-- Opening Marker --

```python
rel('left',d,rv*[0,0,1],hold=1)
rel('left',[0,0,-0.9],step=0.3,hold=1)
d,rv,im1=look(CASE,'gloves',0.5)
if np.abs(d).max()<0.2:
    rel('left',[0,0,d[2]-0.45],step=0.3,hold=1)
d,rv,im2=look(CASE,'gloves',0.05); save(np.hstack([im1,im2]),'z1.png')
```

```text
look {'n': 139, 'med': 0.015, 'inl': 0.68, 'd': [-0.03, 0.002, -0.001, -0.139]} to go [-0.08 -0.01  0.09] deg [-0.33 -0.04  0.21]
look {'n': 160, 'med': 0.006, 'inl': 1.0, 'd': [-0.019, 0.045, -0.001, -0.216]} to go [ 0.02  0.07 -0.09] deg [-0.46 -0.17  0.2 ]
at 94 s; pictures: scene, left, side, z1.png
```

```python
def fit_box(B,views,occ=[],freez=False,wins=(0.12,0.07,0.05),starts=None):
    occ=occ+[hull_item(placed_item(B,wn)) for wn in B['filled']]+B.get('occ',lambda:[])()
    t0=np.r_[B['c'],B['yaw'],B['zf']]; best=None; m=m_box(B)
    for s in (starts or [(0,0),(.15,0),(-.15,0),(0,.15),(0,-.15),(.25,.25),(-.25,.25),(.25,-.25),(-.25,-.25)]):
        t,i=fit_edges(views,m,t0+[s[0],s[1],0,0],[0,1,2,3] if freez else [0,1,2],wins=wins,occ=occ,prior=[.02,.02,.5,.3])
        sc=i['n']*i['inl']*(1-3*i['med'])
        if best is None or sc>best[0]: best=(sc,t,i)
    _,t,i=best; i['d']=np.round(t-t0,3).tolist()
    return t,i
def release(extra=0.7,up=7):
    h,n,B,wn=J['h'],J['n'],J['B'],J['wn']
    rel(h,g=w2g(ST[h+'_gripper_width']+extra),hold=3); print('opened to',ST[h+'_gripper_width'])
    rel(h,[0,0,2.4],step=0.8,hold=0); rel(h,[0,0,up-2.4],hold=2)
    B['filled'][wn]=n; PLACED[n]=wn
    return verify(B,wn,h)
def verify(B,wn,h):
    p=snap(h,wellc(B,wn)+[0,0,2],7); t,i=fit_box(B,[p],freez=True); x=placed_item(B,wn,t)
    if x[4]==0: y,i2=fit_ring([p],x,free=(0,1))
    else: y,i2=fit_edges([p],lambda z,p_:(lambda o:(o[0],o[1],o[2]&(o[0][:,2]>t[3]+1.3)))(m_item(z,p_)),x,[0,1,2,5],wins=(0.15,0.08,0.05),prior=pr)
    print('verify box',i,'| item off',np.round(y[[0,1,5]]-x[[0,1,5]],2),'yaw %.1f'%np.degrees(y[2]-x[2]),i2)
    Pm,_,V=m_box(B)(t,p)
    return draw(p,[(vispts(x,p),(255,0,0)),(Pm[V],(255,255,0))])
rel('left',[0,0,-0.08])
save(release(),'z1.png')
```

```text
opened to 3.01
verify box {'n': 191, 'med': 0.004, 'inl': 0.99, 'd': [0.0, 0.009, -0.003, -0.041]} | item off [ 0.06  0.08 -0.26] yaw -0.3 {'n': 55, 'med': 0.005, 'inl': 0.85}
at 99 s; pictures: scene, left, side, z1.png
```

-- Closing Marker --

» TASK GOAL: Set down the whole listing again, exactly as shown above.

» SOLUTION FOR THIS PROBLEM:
```python
rel('left',d,rv*[0,0,1],hold=1)
rel('left',[0,0,-0.9],step=0.3,hold=1)
d,rv,im1=look(CASE,'gloves',0.5)
if np.abs(d).max()<0.2:
    rel('left',[0,0,d[2]-0.45],step=0.3,hold=1)
d,rv,im2=look(CASE,'gloves',0.05); save(np.hstack([im1,im2]),'z1.png')
```

```text
look {'n': 139, 'med': 0.015, 'inl': 0.68, 'd': [-0.03, 0.002, -0.001, -0.139]} to go [-0.08 -0.01  0.09] deg [-0.33 -0.04  0.21]
look {'n': 160, 'med': 0.006, 'inl': 1.0, 'd': [-0.019, 0.045, -0.001, -0.216]} to go [ 0.02  0.07 -0.09] deg [-0.46 -0.17  0.2 ]
at 94 s; pictures: scene, left, side, z1.png
```

```python
def fit_box(B,views,occ=[],freez=False,wins=(0.12,0.07,0.05),starts=None):
    occ=occ+[hull_item(placed_item(B,wn)) for wn in B['filled']]+B.get('occ',lambda:[])()
    t0=np.r_[B['c'],B['yaw'],B['zf']]; best=None; m=m_box(B)
    for s in (starts or [(0,0),(.15,0),(-.15,0),(0,.15),(0,-.15),(.25,.25),(-.25,.25),(.25,-.25),(-.25,-.25)]):
        t,i=fit_edges(views,m,t0+[s[0],s[1],0,0],[0,1,2,3] if freez else [0,1,2],wins=wins,occ=occ,prior=[.02,.02,.5,.3])
        sc=i['n']*i['inl']*(1-3*i['med'])
        if best is None or sc>best[0]: best=(sc,t,i)
    _,t,i=best; i['d']=np.round(t-t0,3).tolist()
    return t,i
def release(extra=0.7,up=7):
    h,n,B,wn=J['h'],J['n'],J['B'],J['wn']
    rel(h,g=w2g(ST[h+'_gripper_width']+extra),hold=3); print('opened to',ST[h+'_gripper_width'])
    rel(h,[0,0,2.4],step=0.8,hold=0); rel(h,[0,0,up-2.4],hold=2)
    B['filled'][wn]=n; PLACED[n]=wn
    return verify(B,wn,h)
def verify(B,wn,h):
    p=snap(h,wellc(B,wn)+[0,0,2],7); t,i=fit_box(B,[p],freez=True); x=placed_item(B,wn,t)
    if x[4]==0: y,i2=fit_ring([p],x,free=(0,1))
    else: y,i2=fit_edges([p],lambda z,p_:(lambda o:(o[0],o[1],o[2]&(o[0][:,2]>t[3]+1.3)))(m_item(z,p_)),x,[0,1,2,5],wins=(0.15,0.08,0.05),prior=pr)
    print('verify box',i,'| item off',np.round(y[[0,1,5]]-x[[0,1,5]],2),'yaw %.1f'%np.degrees(y[2]-x[2]),i2)
    Pm,_,V=m_box(B)(t,p)
    return draw(p,[(vispts(x,p),(255,0,0)),(Pm[V],(255,255,0))])
rel('left',[0,0,-0.08])
save(release(),'z1.png')
```

```text
opened to 3.01
verify box {'n': 191, 'med': 0.004, 'inl': 0.99, 'd': [0.0, 0.009, -0.003, -0.041]} | item off [ 0.06  0.08 -0.26] yaw -0.3 {'n': 55, 'med': 0.005, 'inl': 0.85}
at 99 s; pictures: scene, left, side, z1.png
```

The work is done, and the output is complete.